The Committee of Nine, or presidents of the nine major canal companies in southern and eastern Idaho, met this week and were assured that water supply totals would be much better than in previous years.

In the recent past, Idaho has had to wrangle and tussle with water trades, rented water, and stream flow compromises to bring their crops to maturity.
 
During this week's meeting, state and federal water officials told rrigators it appears--at least in early March--that all reservoirs on the Snake River system will fill. In fact, water is already being let out of the large Palisades Reservoir on the Idaho/Wyoming line to allow for upstream inflow to avoid the possibility of flooding.

The good news was welcomed and should rain and snow fall continue in the present trend lines, all spot-drought shortages should be eleviated this coming irrigation season.
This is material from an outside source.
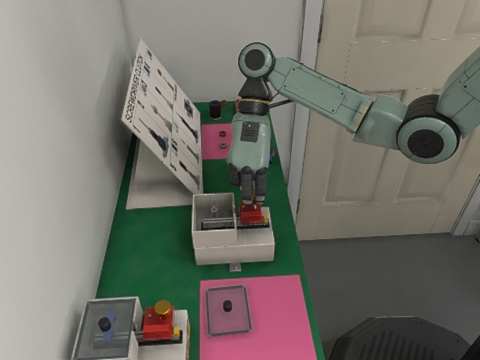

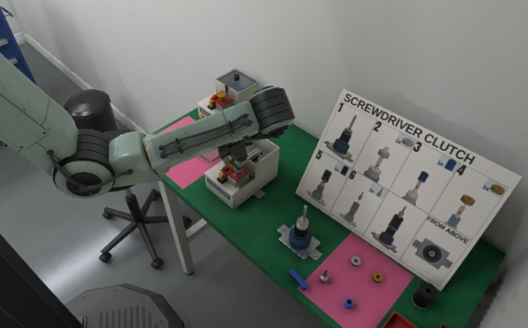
Most snow basins in eastern Idaho are in the 90 percent-plus range of April 1 totals and some are over last year's totals to date.

Over the past drought years some irrigators have simply run out of water and have had to harvest what they got. In addition, one of the first water calls on Snake River water was made by Hagerman trout farms because water rights from spring flows were being sapped by upstream pumpers.

The committee is hopeful there will be ample water to recharge the Snake River aquifer. The aquifer has been described as the size of Lake Erie but drawdown has been great over the extended drought period.